Konsum, Alltag und Globalisierung
1. Juli 2006 um 12:50 von Ralph
Volkswirt und Soziologe Gerd Grözinger bürstet die Argumente für die geplante Absenkung von Gewinnsteuern gegen den Strich. Im Vergleich zu anderen EU-Ländern bezahlten deutsche Unternehmen trotz höherer nominaler Steuersätze wesentlich weniger an den Staat. Im Artikel Auf die Quote kommt es an weiß der Autor zu belegen, dass Deutschland für die Konzerne bereits ein Niedrigsteuerland sei.
Zwar haben viele Staaten in den letzten zwei Dekaden tatsächlich ihre nominalen Steuersätze gesenkt, aber im Gegenzug dafür die Bemessungsgrundlage verbreitert. Und das führte zu den in der Statistik sichtbaren Mehreinnahmen. Die große Ausnahme ist Deutschland. Hier ist es weiter möglich, über üppige Abschreibungs- und Rückstellungsmöglichkeiten Gewinne ganz legal dem Fiskus zu entziehen. Und dann erst die Chancen mit Auslandstöchtern. Es bedeutet wenig Problem, über Verrechnungspreise oder Lizenzgebühren Gewinne in Niedrigsteuerländern anfallen zu lassen, dort gering zu versteuern und dann hier gewinnsteuerfrei nach Deutschland zu transferieren, um sie den Aktionären auszuzahlen oder damit Konkurrenten aufzukaufen. Andere Länder sind da klüger und kassieren eine Differenz, wenn die ausländische Steuerzahlung geringer als zu Hause ausfällt.
Was würde es in harten Euros bedeuten, wenn Deutschland den Schnitt dieser Länder erreichte? Das wären zwischen 20 und 30 Milliarden Euro zusätzliche Einnahmen, über die wir jetzt nicht verfügen. Und statt uns dem europäischen Standard anzupassen, will die große Koalition den Konzernen weitere acht Milliarden schenken. Das ist eine Katastrophe für Deutschland und Europa. Denn natürlich werden die Konzerne in den Nachbarländern ähnliche neue Vergünstigungen dort fordern.

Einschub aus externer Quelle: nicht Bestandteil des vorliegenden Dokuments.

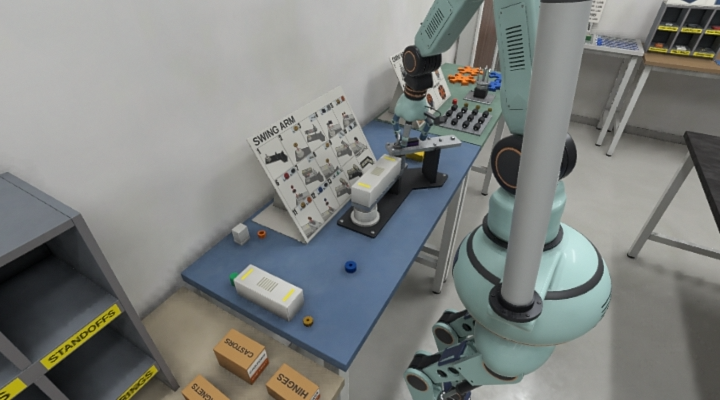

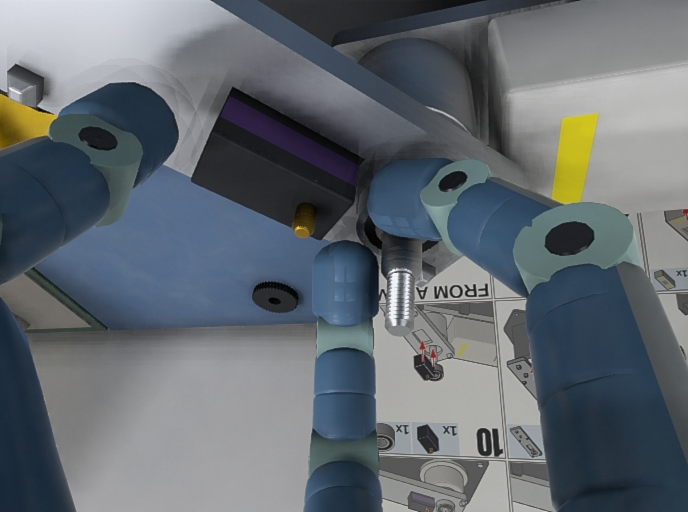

Thematik: Globalisierung,Wirtschaftspolitik . .
1 Kommentar
1. Gernot H. | 1.07.06 um 17:20
Große Konzerne und Demokratie passen nicht wirklich zusammen, dafür aber große Konzerne und Machtpolitik und anscheinend sind Politiker von dieser Perspektive so berauscht (oder berauschen sich daran, wie noch nicht lange her Joschka Fischer), daß sie sich nur all zu bereitwillig deren Argumenten beugen und deren Interessen berücksichtigen.
Neben der Trennung von Staat und Kirche wird es immer nötiger Staat und Konzerne zu trennen.